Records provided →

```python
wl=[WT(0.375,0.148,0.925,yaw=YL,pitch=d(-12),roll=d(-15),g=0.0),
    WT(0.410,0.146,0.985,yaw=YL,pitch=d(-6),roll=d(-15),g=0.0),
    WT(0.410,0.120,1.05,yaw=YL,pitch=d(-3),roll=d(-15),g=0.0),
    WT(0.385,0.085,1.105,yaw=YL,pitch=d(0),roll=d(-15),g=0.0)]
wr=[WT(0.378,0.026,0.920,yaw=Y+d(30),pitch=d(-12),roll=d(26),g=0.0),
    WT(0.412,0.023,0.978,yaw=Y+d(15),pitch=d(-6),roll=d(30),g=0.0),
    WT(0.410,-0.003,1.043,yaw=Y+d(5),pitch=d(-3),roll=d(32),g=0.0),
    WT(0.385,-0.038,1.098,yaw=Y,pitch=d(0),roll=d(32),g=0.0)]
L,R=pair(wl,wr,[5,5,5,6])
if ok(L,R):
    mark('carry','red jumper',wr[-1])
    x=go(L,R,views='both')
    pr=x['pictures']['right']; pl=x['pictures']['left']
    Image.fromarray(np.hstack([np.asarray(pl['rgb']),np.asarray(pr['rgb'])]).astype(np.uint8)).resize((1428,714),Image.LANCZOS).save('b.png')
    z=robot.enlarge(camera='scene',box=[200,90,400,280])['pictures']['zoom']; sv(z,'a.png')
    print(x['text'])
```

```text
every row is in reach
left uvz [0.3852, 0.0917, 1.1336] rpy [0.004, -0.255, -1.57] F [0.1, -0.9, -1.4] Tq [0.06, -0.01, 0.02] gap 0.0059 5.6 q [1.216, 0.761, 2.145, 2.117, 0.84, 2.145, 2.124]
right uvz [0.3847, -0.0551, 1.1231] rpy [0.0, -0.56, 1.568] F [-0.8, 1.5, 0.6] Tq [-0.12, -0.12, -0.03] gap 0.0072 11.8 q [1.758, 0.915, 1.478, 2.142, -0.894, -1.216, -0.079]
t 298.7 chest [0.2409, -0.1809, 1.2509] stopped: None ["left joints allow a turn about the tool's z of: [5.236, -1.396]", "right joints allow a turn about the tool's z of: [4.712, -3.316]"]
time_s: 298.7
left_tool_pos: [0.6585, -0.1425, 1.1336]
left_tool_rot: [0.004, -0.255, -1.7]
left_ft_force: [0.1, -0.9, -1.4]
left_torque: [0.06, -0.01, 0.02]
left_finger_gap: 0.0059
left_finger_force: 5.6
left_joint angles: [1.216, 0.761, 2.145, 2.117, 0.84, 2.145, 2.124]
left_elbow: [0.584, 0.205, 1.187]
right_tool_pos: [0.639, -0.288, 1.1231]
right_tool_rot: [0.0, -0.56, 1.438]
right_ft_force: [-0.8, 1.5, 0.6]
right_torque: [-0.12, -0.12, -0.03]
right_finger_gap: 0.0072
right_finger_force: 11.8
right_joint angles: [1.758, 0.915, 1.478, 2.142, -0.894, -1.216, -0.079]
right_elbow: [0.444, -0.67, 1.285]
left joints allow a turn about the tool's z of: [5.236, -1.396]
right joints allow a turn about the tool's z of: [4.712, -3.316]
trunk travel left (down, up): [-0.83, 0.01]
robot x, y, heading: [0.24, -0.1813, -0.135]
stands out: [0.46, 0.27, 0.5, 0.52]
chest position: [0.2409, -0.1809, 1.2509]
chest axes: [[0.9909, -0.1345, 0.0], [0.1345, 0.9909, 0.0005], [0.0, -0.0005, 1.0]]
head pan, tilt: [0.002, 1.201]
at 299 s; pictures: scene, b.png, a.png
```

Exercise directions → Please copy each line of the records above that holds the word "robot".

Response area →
    z=robot.enlarge(camera='scene',box=[200,90,400,280])['pictures']['zoom']; sv(z,'a.png')
robot x, y, heading: [0.24, -0.1813, -0.135]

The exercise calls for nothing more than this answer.